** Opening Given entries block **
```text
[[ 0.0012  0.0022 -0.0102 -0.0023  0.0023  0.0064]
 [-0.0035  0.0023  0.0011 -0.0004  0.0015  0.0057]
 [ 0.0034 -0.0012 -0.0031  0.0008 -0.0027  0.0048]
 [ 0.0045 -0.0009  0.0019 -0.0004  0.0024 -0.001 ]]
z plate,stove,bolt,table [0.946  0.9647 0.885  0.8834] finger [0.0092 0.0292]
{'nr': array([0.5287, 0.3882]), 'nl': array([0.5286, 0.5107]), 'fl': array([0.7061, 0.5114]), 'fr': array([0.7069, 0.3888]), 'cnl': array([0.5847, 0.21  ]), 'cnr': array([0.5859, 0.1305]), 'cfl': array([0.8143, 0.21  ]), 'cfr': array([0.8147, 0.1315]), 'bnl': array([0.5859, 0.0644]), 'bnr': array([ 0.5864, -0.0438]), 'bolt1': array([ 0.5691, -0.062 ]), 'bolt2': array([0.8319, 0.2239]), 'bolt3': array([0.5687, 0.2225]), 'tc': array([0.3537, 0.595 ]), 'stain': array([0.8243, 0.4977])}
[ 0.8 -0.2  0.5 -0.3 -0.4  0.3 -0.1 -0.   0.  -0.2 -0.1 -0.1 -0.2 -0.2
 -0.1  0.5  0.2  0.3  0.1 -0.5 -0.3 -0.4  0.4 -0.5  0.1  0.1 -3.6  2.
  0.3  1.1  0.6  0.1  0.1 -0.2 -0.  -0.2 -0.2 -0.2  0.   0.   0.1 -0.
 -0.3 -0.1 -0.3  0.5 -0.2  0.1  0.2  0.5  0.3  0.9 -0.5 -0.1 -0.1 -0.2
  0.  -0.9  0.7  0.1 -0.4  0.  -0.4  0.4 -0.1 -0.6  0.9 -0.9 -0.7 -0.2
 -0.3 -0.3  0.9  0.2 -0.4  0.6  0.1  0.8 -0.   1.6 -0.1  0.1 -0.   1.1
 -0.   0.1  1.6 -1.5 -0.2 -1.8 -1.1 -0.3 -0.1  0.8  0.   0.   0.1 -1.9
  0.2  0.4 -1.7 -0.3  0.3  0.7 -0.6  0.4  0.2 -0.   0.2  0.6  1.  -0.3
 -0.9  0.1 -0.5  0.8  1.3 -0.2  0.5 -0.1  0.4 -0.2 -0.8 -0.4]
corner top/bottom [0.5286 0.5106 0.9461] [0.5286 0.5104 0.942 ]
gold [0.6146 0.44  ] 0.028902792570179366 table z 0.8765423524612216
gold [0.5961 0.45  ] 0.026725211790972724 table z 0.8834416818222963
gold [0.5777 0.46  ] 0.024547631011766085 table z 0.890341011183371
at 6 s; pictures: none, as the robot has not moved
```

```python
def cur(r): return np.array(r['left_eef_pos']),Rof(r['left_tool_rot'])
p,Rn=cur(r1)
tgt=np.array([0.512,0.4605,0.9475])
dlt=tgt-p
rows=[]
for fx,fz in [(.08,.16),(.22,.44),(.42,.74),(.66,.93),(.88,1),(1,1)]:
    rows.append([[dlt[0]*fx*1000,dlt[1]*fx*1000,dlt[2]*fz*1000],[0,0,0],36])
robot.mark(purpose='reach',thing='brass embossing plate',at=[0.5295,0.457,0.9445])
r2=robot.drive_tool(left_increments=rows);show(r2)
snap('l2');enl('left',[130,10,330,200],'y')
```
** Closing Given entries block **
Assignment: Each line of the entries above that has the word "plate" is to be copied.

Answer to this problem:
z plate,stove,bolt,table [0.946  0.9647 0.885  0.8834] finger [0.0092 0.0292]
robot.mark(purpose='reach',thing='brass embossing plate',at=[0.5295,0.457,0.9445])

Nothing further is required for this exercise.